Experts say there is an opening for Cambodia to compete in the region by implementing simple and cheap measures such as village- or commune-based shelling plants, especially as it currently stands as the world’s eleventh largest producer.

“One of the beauties of cashews is that globally there is high demand,” said Charles Schneider, head of office for the International Finance Corporation in Cambodia during a speech at the report’s launch in Phnom Penh yesterday.

He added there was a safety in cashew nuts as they are a rather expensive snack food fit for niche markets keen on organic food types.

The cashew nut market “hasn’t suffered some of the pricing fluctuations as some of the other commodities,” he said.

But in order to tap into niche markets that buy organic produce, Cambodian cashew producers still need to be certified by an independent body, he said.

Seth Van Doorn, political and commercial affairs officer for the European Union in Cambodia, said Cambodia was in a good position to experience rapid development in the cashew sector after years of stagnant growth.

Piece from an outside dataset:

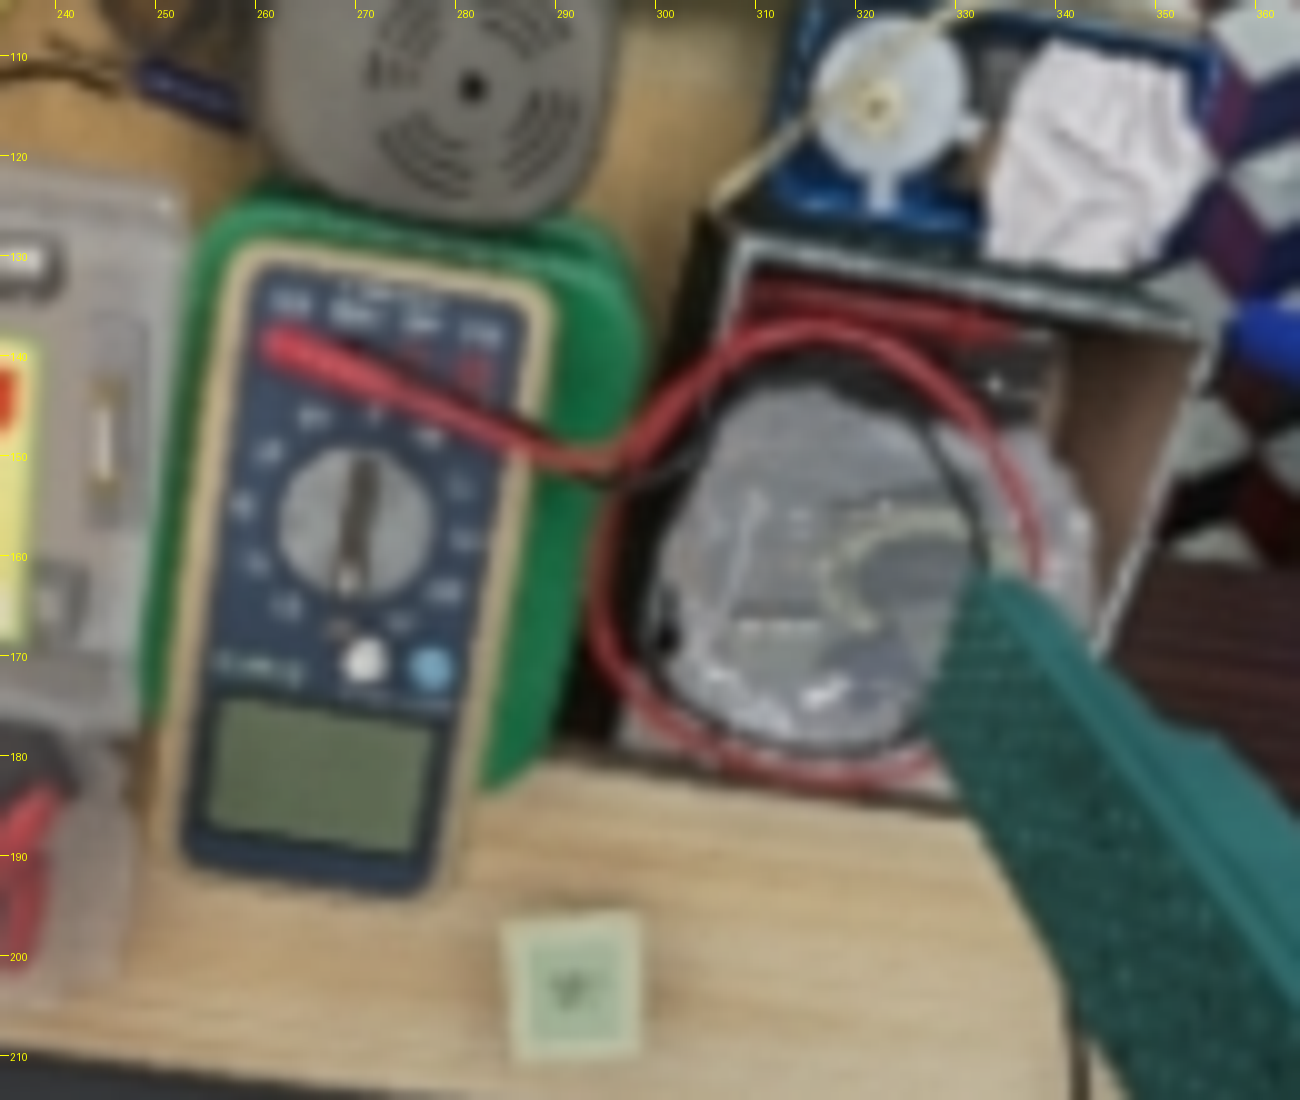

“But of course we are starting from a very low base,” he said.

Mr Van Doorn said that the EU had the potential of being a key market for Cambodian exports of cashews due to duty free status on agricultural products. The EU imports 17 percent of processed cashews worldwide, the third largest market after North America and India.

“There’s never been a better time to be in the cashew business,” said James Fitzpatrick, a cashew nut trade specialist for Ingredient Sourcing Solutions, a cashew nut trade analysis firm in Ireland.

Mr Fitzpatrick said that a current lack of technologies to shell cashews meant that manual labor was still in high demand within the sector. If Cambodia can process its current production levels of 60,000 tons, a total of 10,000 jobs could potentially open up, he said.

Moreover, processing cashew nuts domestically would massively increase the amount farmers here could earn. Unprocessed cashews tend to earn between $600 and $1,000 per ton as opposed to around $8,000 per ton for processed cashews.

And with demand in India, China, Brazil and Russia set to rise in the coming years, there is ample potential for significant profits in the sector, Mr Fitzpatrick said.